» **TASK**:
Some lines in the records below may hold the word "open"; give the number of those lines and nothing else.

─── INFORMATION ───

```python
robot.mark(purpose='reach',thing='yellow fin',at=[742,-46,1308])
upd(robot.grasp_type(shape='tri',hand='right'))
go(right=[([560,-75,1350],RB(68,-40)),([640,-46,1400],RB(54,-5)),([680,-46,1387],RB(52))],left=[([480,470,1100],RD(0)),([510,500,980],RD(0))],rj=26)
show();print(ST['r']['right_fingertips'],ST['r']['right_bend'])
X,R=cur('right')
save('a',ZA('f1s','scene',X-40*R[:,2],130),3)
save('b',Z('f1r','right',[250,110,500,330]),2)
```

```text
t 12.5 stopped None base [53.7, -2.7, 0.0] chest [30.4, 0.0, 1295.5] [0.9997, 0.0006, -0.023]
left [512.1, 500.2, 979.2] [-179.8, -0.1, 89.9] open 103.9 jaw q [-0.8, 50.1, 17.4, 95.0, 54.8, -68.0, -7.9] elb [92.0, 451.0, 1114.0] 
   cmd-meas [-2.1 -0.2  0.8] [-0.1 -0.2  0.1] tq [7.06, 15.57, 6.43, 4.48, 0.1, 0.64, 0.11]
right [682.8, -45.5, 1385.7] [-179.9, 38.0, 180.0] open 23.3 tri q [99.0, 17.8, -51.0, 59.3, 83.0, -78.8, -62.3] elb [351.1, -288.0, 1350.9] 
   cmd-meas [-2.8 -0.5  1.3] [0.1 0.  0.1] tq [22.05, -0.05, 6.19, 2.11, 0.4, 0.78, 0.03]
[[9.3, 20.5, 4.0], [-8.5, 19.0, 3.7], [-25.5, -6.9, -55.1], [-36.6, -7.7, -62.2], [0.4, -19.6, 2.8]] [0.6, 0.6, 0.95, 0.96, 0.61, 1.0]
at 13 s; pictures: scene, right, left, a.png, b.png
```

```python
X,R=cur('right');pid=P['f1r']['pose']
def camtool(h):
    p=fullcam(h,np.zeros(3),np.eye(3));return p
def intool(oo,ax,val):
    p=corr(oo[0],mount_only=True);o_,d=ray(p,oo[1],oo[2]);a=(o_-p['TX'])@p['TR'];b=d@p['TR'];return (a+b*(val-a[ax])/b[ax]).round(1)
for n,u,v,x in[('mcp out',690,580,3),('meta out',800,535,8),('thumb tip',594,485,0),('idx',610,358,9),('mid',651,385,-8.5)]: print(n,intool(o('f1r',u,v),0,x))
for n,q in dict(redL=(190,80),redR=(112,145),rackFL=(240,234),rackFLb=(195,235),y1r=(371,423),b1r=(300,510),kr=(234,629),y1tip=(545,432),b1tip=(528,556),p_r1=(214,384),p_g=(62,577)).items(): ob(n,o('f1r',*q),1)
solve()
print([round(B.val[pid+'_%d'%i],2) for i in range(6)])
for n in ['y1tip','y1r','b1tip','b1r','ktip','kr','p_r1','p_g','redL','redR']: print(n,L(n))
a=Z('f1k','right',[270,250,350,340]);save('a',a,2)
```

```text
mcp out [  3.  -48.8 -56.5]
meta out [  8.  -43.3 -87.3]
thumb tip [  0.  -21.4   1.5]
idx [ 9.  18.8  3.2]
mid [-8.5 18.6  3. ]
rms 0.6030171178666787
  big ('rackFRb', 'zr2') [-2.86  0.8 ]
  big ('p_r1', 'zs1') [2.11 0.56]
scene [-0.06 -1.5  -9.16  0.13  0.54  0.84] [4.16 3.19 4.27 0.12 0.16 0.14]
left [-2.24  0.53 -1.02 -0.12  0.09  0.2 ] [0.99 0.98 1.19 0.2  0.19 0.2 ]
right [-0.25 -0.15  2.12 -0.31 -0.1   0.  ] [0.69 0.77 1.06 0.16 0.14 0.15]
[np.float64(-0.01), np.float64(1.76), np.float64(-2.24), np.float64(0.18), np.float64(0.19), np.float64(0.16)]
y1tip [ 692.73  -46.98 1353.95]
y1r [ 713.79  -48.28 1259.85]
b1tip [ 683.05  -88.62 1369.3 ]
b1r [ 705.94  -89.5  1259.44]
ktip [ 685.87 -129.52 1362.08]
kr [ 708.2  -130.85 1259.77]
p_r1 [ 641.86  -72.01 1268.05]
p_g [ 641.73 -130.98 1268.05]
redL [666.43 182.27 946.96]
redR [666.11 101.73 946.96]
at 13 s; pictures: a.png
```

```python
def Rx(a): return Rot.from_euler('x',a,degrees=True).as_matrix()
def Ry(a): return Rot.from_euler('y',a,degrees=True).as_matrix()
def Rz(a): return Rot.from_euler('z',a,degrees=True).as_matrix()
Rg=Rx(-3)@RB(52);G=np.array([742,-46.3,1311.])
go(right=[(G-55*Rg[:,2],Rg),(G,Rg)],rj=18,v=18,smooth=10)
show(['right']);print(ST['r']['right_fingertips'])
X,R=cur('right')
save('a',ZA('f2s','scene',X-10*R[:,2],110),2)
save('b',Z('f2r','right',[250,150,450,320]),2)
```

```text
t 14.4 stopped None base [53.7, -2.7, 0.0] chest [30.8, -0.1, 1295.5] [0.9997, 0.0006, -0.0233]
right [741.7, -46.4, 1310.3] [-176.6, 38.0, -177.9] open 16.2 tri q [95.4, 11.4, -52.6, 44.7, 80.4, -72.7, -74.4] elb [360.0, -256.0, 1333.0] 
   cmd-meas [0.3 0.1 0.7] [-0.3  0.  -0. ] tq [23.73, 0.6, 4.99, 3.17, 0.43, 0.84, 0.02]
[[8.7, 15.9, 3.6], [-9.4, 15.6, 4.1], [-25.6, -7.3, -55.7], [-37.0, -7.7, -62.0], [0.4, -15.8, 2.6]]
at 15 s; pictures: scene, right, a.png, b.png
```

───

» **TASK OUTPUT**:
3